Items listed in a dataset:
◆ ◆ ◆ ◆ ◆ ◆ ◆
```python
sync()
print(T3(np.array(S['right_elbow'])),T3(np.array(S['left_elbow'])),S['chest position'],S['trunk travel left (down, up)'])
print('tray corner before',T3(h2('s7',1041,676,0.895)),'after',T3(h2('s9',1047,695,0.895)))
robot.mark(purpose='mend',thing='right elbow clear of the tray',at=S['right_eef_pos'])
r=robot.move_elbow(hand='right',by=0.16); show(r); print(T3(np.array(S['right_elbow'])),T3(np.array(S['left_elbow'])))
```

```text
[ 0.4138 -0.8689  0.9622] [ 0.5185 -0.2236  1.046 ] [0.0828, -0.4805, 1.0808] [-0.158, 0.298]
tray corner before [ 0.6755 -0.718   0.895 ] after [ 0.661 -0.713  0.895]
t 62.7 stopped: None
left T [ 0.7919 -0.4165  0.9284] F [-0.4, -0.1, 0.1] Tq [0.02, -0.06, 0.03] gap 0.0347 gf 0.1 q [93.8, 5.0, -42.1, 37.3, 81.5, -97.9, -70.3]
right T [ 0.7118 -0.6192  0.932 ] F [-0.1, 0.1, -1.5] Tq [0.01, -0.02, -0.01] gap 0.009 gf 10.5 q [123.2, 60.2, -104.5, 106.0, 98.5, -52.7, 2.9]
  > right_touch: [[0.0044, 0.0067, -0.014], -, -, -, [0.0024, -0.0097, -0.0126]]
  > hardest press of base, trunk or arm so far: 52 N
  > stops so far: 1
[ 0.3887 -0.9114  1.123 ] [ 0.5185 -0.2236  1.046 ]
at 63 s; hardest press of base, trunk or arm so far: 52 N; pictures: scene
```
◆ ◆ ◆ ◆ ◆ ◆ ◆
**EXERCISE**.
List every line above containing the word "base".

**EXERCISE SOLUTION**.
  > hardest press of base, trunk or arm so far: 52 N
at 63 s; hardest press of base, trunk or arm so far: 52 N; pictures: scene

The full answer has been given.